Strengths-based recording is sometimes dismissed as a softening exercise — a way of making unpalatable truths more palatable, of papering over genuine risk with positive framing. That is a misreading of what the practice actually involves. A strengths-based approach to recording does not require recording only the good things, or denying the reality of what has happened. It requires recording honestly in a way that captures capability and context alongside difficulty. The difference is not small. Consider the difference between a log entry that reads: "Harry became aggressive in the living room at 9pm, throwing the remote control at the wall and shouting obscenities; staff intervened," and one that reads: "Harry became very distressed at 9pm after a phone call from his mum was cut short; he threw the remote control and became verbally aggressive; staff gave him space, checked in ten minutes later, and he was able to talk about how let down he had felt; he apologised for the remote control without being asked." Both accounts describe the same incident. The second one records something real about Harry's capacity to recover, to reflect, to take responsibility — capacities that the first account erases entirely. Over months and years, the difference in what gets recorded accumulates into a very different picture of a person. The first file tells a story of escalation and intervention. The second tells a story of someone trying and sometimes struggling, with people around them who are paying close attention.

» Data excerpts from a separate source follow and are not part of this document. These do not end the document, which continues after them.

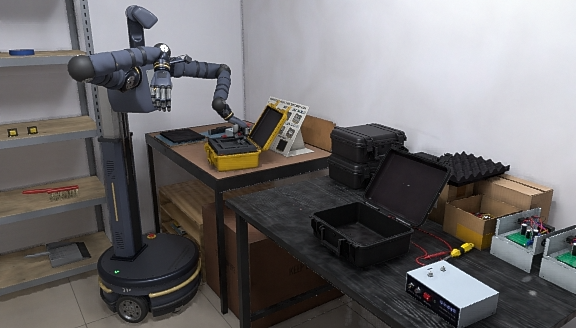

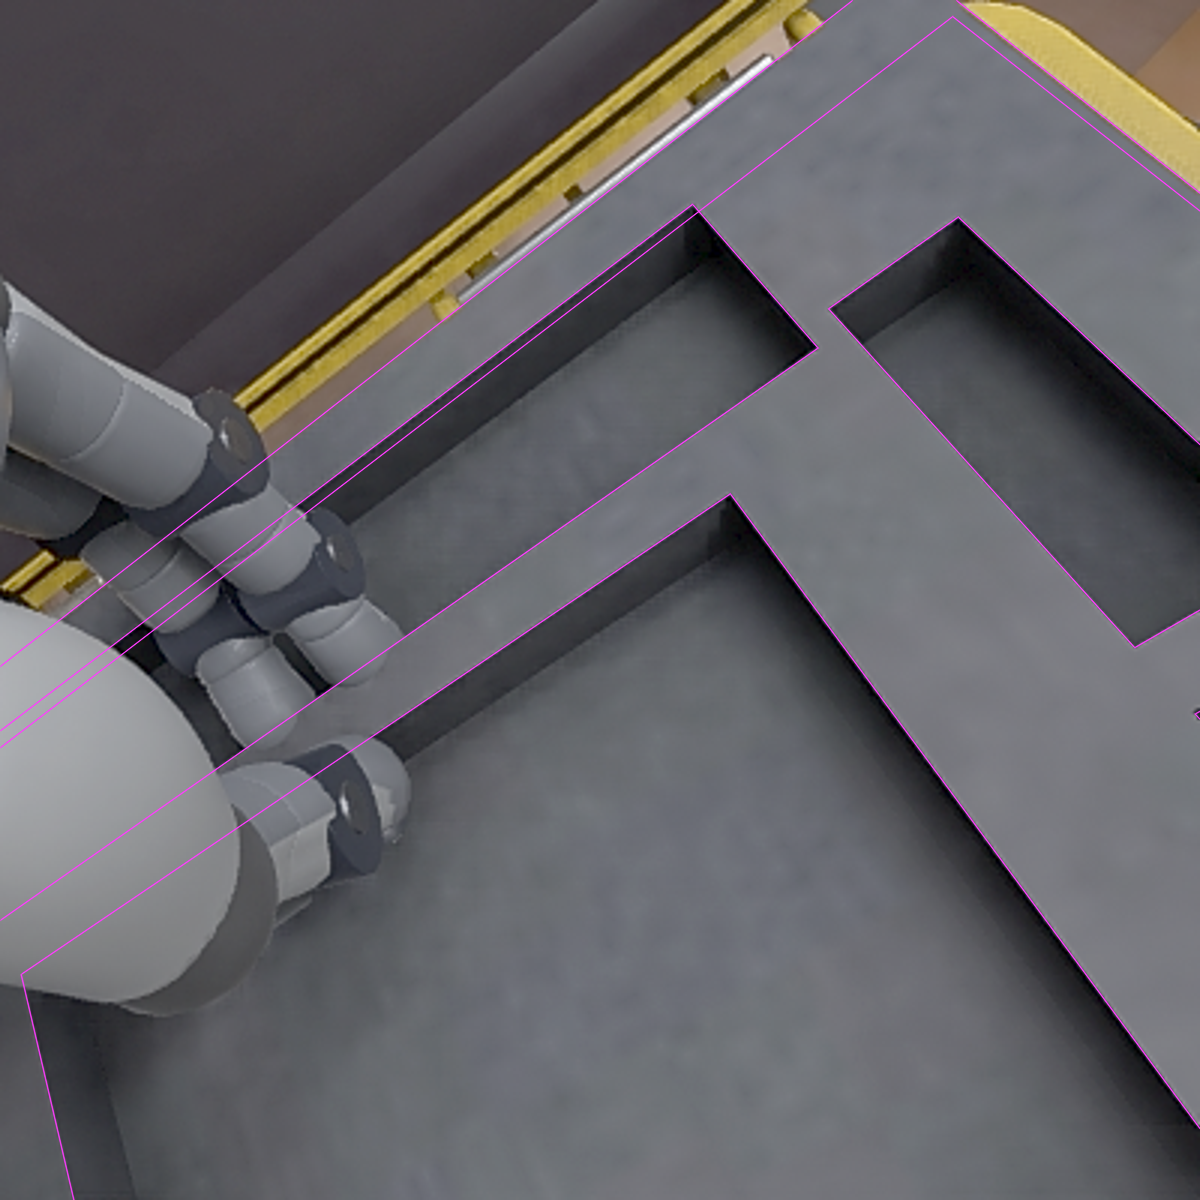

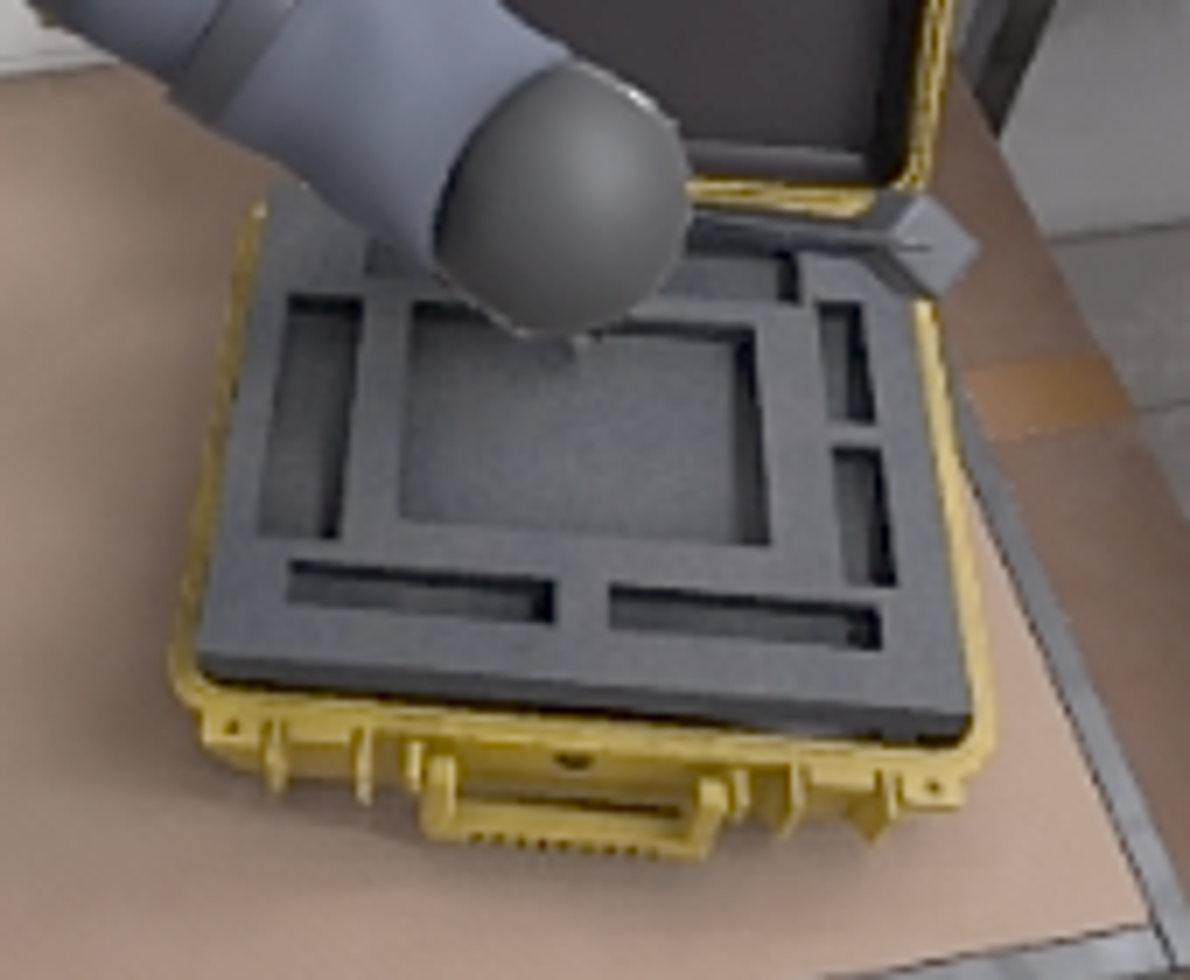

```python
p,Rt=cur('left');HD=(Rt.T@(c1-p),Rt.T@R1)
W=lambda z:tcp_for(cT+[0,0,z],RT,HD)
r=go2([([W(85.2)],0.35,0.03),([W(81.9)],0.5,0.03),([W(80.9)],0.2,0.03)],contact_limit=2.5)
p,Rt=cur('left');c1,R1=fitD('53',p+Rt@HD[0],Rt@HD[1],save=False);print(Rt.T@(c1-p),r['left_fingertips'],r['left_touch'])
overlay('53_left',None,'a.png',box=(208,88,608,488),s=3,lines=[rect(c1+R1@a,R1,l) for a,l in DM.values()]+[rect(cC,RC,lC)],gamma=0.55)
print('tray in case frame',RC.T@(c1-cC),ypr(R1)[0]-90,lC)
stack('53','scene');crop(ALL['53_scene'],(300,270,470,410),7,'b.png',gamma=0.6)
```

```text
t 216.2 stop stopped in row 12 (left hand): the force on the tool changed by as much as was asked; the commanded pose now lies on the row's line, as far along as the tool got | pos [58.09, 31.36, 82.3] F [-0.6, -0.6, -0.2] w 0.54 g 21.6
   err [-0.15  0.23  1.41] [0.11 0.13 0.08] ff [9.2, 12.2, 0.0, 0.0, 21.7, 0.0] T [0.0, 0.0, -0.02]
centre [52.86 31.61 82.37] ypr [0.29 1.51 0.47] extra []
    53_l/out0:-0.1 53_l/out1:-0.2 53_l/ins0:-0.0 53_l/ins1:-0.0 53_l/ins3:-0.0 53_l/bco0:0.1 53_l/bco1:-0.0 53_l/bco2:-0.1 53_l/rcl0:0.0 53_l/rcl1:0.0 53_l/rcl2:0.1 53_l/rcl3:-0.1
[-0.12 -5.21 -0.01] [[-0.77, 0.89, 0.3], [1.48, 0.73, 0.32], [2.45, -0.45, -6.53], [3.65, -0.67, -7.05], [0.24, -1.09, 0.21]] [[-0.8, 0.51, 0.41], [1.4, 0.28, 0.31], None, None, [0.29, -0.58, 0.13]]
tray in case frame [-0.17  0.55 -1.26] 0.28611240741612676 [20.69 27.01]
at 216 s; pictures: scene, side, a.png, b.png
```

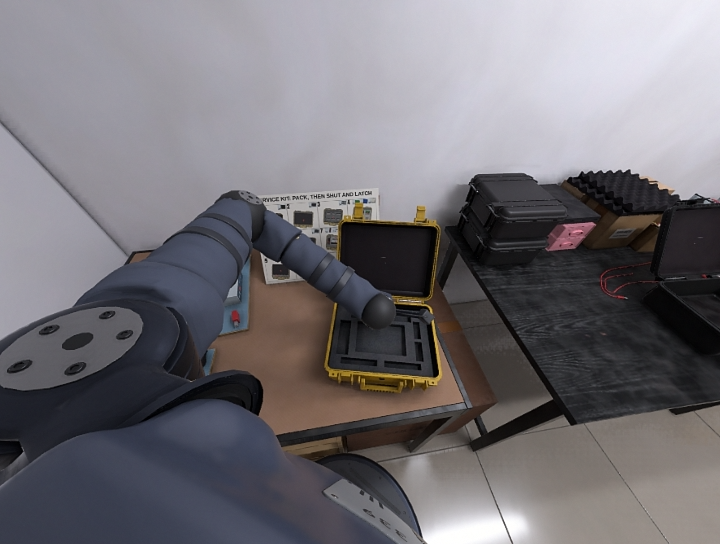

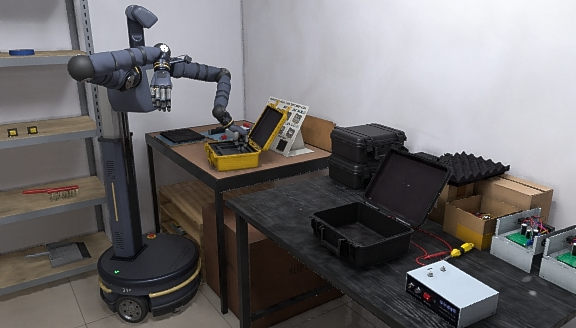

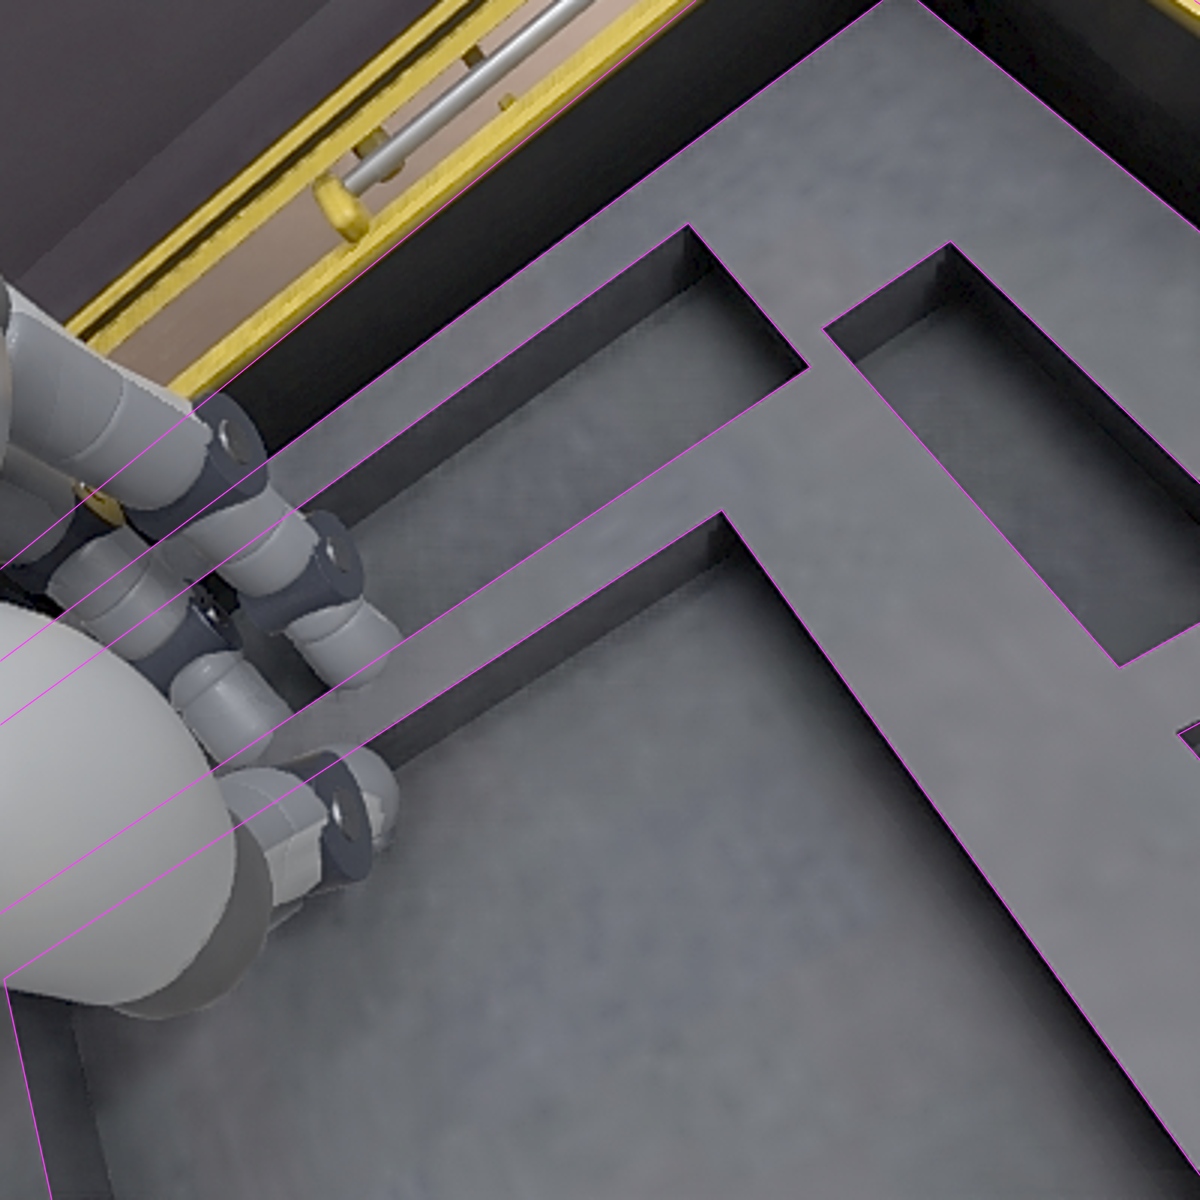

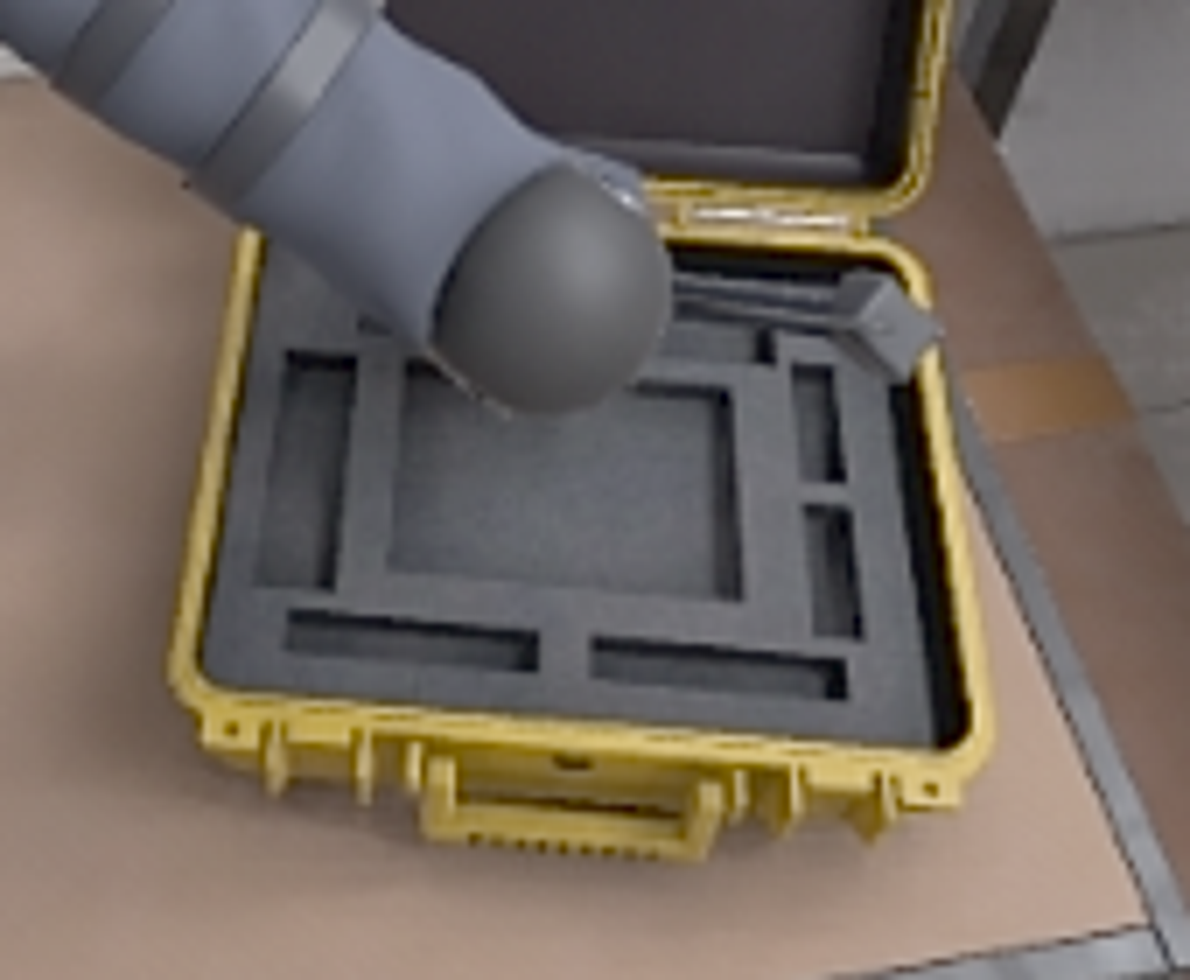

Recording well is a skill that requires time and organisational commitment to develop, and the conditions under which residential care workers produce records are not always conducive to it. Logs written at the end of a long shift, incident reports completed under regulatory deadline, referral summaries produced quickly to fill a bed — these pressures do not encourage nuance. A home that is serious about how it writes about young people builds that commitment into its culture: into supervision, into the way managers review records, into training that asks workers to read back what they have written and consider how a young person would feel encountering it. It also requires managers who are willing to push back on the language that regulatory pressure tends to produce — the language of risk, of behaviour, of incident — and to insist on a fuller account. Some of this sits beyond the control of any single home: what the regulator requires, what placing authorities want, what insurance documentation demands. But within those constraints, there is significant room for choice. The child who will one day read their file — and many of them will — deserves to find in it a record of who they were, not only of what they did. Writing with that reader in mind is one of the quieter acts of care available to residential practitioners, and it matters more than the forms it goes on will usually suggest.